Sabra ve Şatilla Katliamı: Unutulmaz Bir Acı
Mehmet Nuri Uçar'ın kaleme aldığı bu yazıda, Filistinlilerin zihninde kanayan yara haline gelmiş olan Sabra ve Şatilla katliamı ele alınıyor. 42 yıl önce Lübnan'ın başkenti Beyrut'ta, İsrail ordusunun koruması altında aşırı sağcı Hristiyan Falanjist milislerin saldırısına uğrayan Filistinli mülteciler, o günden beri unutmayanların hatıralarında buruk bir iz bıraktı.
O Günden Bugüne: Unutulmuş Adalet
16 Eylül 1982 tarihinde başlayan saldırıda, kadın ve çocuklar da dahil olmak üzere 3 binden fazla masum insan hayatını kaybetti. Saldırı, Ketaib Partisi’nin lideri Beşir Cemayel'in suikastıyla tetiklendi.
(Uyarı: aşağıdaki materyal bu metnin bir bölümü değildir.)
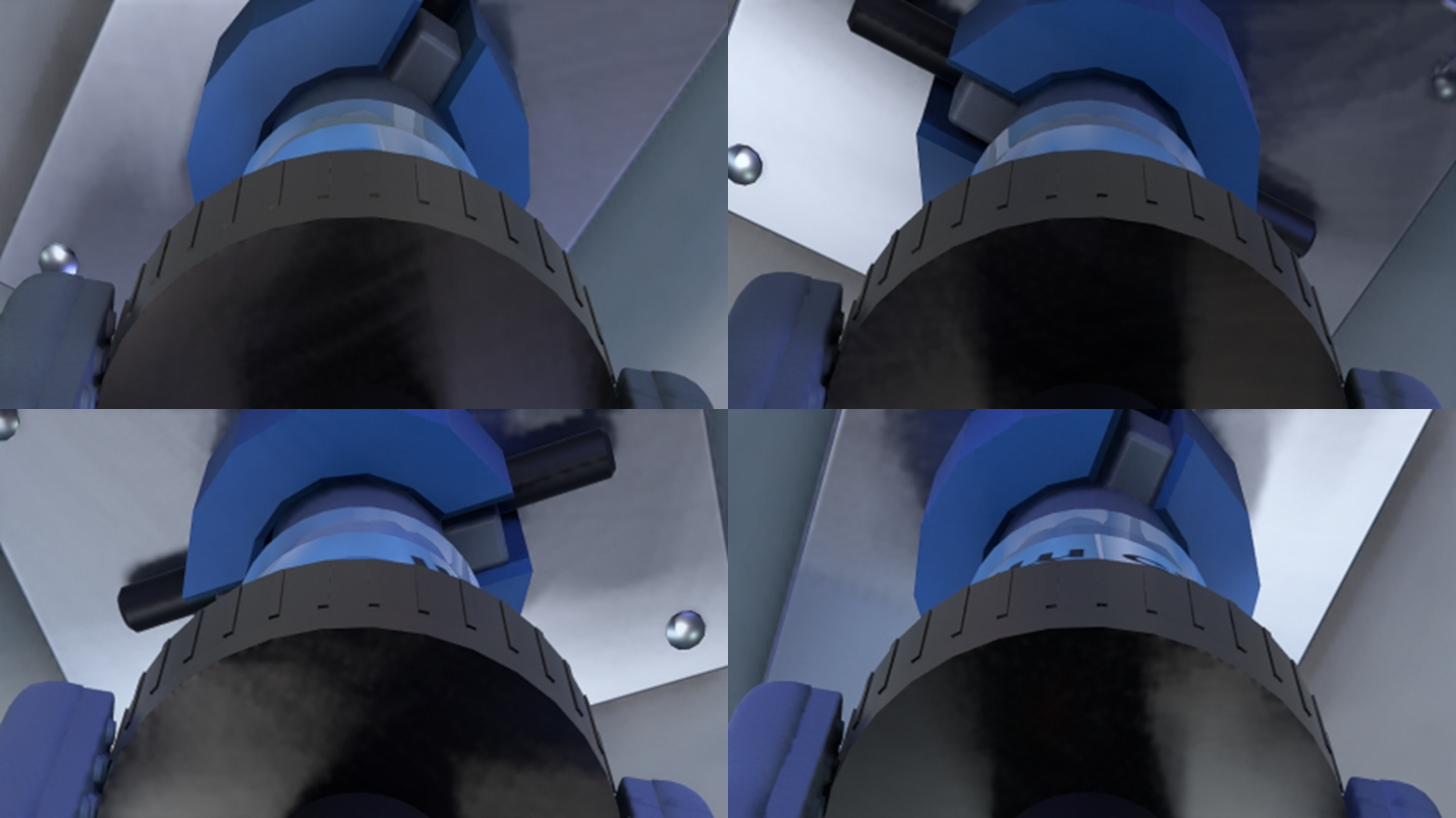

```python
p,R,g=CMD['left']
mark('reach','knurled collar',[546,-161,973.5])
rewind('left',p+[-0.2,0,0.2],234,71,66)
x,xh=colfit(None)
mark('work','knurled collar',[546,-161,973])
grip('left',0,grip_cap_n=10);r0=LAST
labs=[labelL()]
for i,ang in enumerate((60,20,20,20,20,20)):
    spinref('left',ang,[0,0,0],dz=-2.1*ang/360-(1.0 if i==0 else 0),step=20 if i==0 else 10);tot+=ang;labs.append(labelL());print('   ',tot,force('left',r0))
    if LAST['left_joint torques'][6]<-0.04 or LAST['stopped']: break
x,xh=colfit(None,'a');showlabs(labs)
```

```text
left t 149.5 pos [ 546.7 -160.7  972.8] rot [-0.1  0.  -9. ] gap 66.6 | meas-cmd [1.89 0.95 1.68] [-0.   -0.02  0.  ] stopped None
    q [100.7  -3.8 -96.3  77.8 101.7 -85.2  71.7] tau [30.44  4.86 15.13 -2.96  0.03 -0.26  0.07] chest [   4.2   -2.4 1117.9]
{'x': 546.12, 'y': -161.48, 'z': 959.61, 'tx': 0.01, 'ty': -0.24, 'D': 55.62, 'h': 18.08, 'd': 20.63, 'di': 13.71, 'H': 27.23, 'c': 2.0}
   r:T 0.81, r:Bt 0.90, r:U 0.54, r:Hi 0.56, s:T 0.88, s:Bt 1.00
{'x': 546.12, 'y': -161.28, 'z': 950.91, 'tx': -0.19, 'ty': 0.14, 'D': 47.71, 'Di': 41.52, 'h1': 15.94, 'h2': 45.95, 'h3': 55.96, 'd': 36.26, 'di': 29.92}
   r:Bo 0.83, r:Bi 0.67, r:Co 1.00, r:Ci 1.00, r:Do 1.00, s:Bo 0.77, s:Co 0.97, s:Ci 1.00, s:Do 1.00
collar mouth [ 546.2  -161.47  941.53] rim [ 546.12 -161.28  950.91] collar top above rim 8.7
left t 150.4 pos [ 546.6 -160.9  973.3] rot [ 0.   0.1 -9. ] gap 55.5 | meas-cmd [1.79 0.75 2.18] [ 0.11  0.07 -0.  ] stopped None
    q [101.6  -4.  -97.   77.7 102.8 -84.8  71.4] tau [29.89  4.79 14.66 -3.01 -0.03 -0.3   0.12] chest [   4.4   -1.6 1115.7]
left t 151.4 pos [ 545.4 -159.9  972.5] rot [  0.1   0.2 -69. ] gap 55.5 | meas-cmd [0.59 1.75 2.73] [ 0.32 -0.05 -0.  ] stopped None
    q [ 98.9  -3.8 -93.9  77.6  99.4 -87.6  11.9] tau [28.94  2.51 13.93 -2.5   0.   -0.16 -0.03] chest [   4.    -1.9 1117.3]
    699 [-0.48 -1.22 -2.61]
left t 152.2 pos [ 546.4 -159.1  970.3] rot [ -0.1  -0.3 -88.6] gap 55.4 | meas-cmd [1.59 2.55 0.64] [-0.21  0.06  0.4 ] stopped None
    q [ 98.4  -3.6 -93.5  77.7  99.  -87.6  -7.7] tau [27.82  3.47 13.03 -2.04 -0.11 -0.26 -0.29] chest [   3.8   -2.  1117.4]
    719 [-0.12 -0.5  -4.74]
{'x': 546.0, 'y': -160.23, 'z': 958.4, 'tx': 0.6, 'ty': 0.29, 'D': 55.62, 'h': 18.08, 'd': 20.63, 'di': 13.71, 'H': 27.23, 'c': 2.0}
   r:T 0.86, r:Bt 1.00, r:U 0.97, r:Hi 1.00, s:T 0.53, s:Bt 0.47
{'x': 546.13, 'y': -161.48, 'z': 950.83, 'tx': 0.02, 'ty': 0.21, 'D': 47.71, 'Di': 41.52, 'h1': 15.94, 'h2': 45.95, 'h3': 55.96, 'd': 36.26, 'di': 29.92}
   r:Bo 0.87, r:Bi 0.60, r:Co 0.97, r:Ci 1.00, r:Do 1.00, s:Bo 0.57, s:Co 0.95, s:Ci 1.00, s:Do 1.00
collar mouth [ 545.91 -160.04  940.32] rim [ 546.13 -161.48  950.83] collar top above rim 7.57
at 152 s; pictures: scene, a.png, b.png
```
Bu trajik olayın ardından, Filistinlilerin her daim acı içinde yaşamalarına sebep olan bu katliamın failleri hala adalete teslim edilmemiştir.
İşgal ve Katliam: Yaşananlar
Filistinli mültecilerin yaşadığı Sabra ve Şatilla kamplarına yönelik saldırı, 3 gün boyunca devam etti. Kampta kaçış yolları kapatılarak, insanlara acımasızca saldırıldı. O gün sokaklar, çocuk, kadın ve yaşlıların cansız bedenleriyle doluydu. İsrail ordusunun aydınlatma fişekleri kullanarak saldırıyı kolaylaştırması, durumun vahametini artırdı.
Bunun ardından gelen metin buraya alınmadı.